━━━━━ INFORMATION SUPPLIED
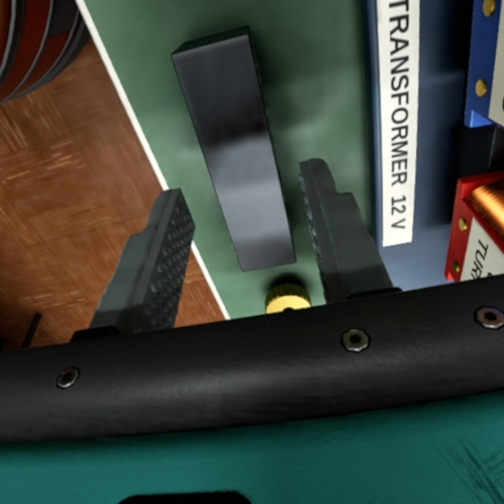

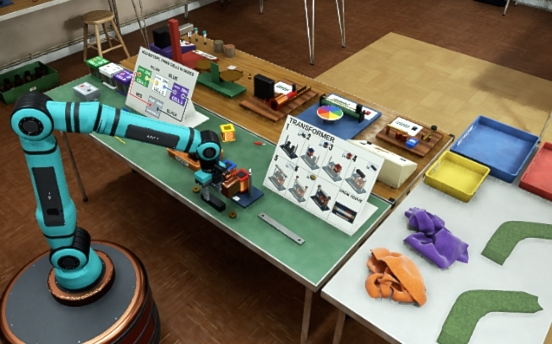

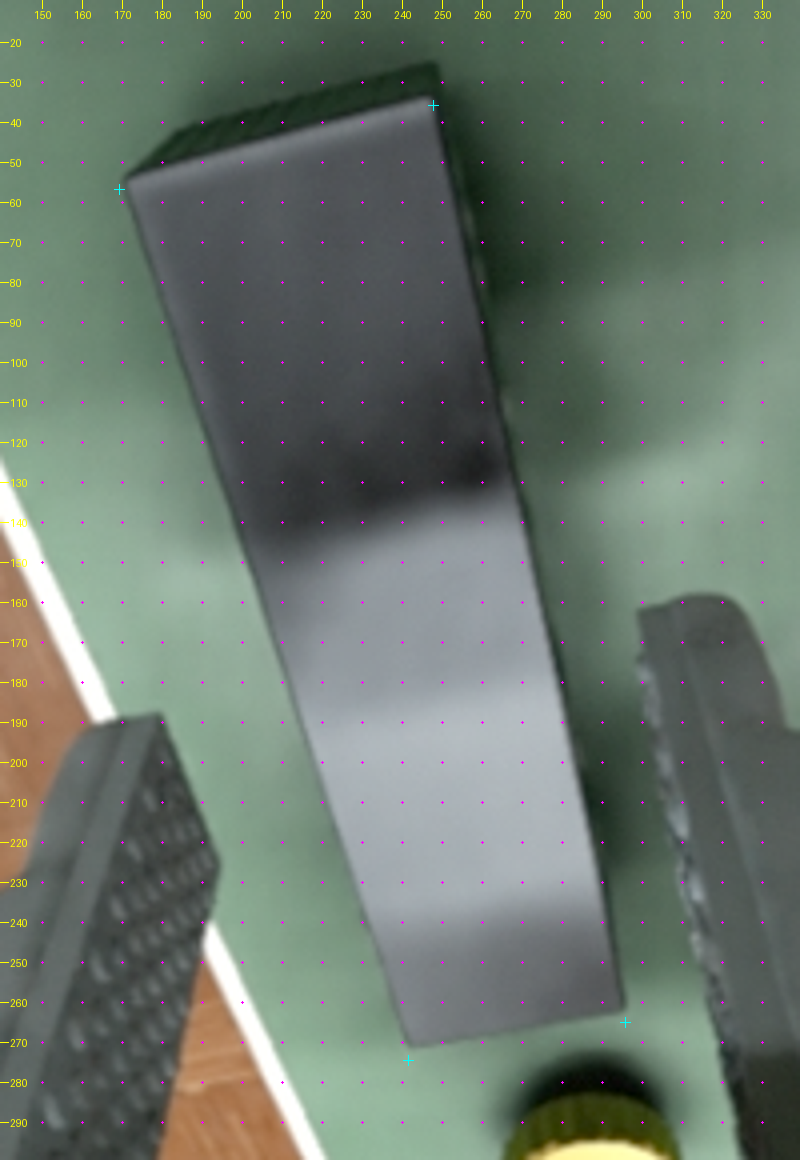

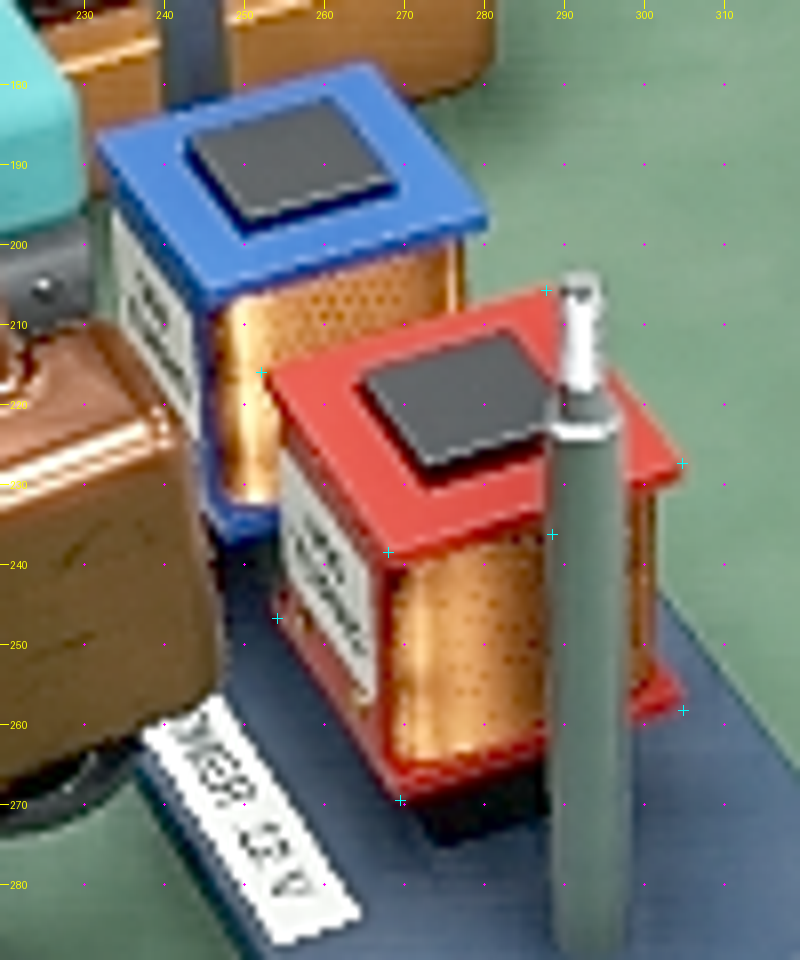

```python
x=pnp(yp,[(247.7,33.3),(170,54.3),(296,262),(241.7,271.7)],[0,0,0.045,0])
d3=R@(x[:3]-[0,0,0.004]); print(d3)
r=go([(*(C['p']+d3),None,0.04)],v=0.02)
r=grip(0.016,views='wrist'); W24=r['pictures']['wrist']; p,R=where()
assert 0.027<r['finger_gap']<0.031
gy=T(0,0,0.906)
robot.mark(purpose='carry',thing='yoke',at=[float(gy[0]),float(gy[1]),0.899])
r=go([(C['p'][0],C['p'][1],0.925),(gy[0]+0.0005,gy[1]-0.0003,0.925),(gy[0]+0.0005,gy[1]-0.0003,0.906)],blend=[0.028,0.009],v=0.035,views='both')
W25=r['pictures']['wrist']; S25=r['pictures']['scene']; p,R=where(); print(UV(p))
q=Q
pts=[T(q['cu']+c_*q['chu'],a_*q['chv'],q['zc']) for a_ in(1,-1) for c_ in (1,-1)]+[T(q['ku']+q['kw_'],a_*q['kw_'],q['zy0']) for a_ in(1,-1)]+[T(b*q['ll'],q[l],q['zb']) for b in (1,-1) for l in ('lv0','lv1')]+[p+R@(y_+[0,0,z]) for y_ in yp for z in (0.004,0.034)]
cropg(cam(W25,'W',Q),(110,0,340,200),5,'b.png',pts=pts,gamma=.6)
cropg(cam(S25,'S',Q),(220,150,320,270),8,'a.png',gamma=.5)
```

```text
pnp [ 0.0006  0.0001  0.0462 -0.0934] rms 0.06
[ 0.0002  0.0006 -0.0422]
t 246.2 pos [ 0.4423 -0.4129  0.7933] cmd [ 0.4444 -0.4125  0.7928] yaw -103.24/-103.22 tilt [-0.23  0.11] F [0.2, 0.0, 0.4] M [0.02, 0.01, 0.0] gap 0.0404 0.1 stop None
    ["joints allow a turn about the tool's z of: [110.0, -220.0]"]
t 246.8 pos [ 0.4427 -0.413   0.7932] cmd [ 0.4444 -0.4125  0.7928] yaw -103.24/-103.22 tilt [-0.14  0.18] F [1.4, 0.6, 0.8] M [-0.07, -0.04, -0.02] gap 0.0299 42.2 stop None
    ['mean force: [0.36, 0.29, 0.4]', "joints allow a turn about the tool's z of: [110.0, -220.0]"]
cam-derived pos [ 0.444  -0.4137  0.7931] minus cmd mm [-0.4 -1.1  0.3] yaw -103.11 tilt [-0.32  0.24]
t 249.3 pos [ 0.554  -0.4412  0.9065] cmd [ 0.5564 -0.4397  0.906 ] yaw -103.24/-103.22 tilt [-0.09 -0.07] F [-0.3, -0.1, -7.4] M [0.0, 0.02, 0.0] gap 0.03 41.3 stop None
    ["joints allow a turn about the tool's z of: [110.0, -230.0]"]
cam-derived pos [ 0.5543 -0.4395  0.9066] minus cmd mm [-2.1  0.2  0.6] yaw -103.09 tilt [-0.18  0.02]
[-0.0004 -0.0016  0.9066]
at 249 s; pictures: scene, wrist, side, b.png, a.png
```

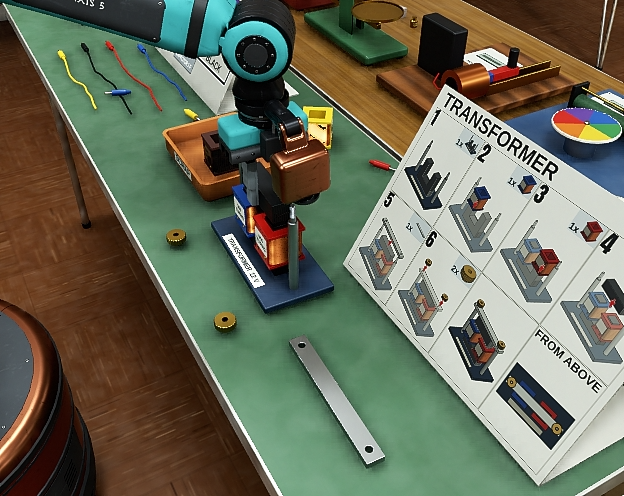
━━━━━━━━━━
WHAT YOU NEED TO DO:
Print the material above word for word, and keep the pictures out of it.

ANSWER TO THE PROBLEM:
```python
x=pnp(yp,[(247.7,33.3),(170,54.3),(296,262),(241.7,271.7)],[0,0,0.045,0])
d3=R@(x[:3]-[0,0,0.004]); print(d3)
r=go([(*(C['p']+d3),None,0.04)],v=0.02)
r=grip(0.016,views='wrist'); W24=r['pictures']['wrist']; p,R=where()
assert 0.027<r['finger_gap']<0.031
gy=T(0,0,0.906)
robot.mark(purpose='carry',thing='yoke',at=[float(gy[0]),float(gy[1]),0.899])
r=go([(C['p'][0],C['p'][1],0.925),(gy[0]+0.0005,gy[1]-0.0003,0.925),(gy[0]+0.0005,gy[1]-0.0003,0.906)],blend=[0.028,0.009],v=0.035,views='both')
W25=r['pictures']['wrist']; S25=r['pictures']['scene']; p,R=where(); print(UV(p))
q=Q
pts=[T(q['cu']+c_*q['chu'],a_*q['chv'],q['zc']) for a_ in(1,-1) for c_ in (1,-1)]+[T(q['ku']+q['kw_'],a_*q['kw_'],q['zy0']) for a_ in(1,-1)]+[T(b*q['ll'],q[l],q['zb']) for b in (1,-1) for l in ('lv0','lv1')]+[p+R@(y_+[0,0,z]) for y_ in yp for z in (0.004,0.034)]
cropg(cam(W25,'W',Q),(110,0,340,200),5,'b.png',pts=pts,gamma=.6)
cropg(cam(S25,'S',Q),(220,150,320,270),8,'a.png',gamma=.5)
```

```text
pnp [ 0.0006  0.0001  0.0462 -0.0934] rms 0.06
[ 0.0002  0.0006 -0.0422]
t 246.2 pos [ 0.4423 -0.4129  0.7933] cmd [ 0.4444 -0.4125  0.7928] yaw -103.24/-103.22 tilt [-0.23  0.11] F [0.2, 0.0, 0.4] M [0.02, 0.01, 0.0] gap 0.0404 0.1 stop None
    ["joints allow a turn about the tool's z of: [110.0, -220.0]"]
t 246.8 pos [ 0.4427 -0.413   0.7932] cmd [ 0.4444 -0.4125  0.7928] yaw -103.24/-103.22 tilt [-0.14  0.18] F [1.4, 0.6, 0.8] M [-0.07, -0.04, -0.02] gap 0.0299 42.2 stop None
    ['mean force: [0.36, 0.29, 0.4]', "joints allow a turn about the tool's z of: [110.0, -220.0]"]
cam-derived pos [ 0.444  -0.4137  0.7931] minus cmd mm [-0.4 -1.1  0.3] yaw -103.11 tilt [-0.32  0.24]
t 249.3 pos [ 0.554  -0.4412  0.9065] cmd [ 0.5564 -0.4397  0.906 ] yaw -103.24/-103.22 tilt [-0.09 -0.07] F [-0.3, -0.1, -7.4] M [0.0, 0.02, 0.0] gap 0.03 41.3 stop None
    ["joints allow a turn about the tool's z of: [110.0, -230.0]"]
cam-derived pos [ 0.5543 -0.4395  0.9066] minus cmd mm [-2.1  0.2  0.6] yaw -103.09 tilt [-0.18  0.02]
[-0.0004 -0.0016  0.9066]
at 249 s; pictures: scene, wrist, side, b.png, a.png
```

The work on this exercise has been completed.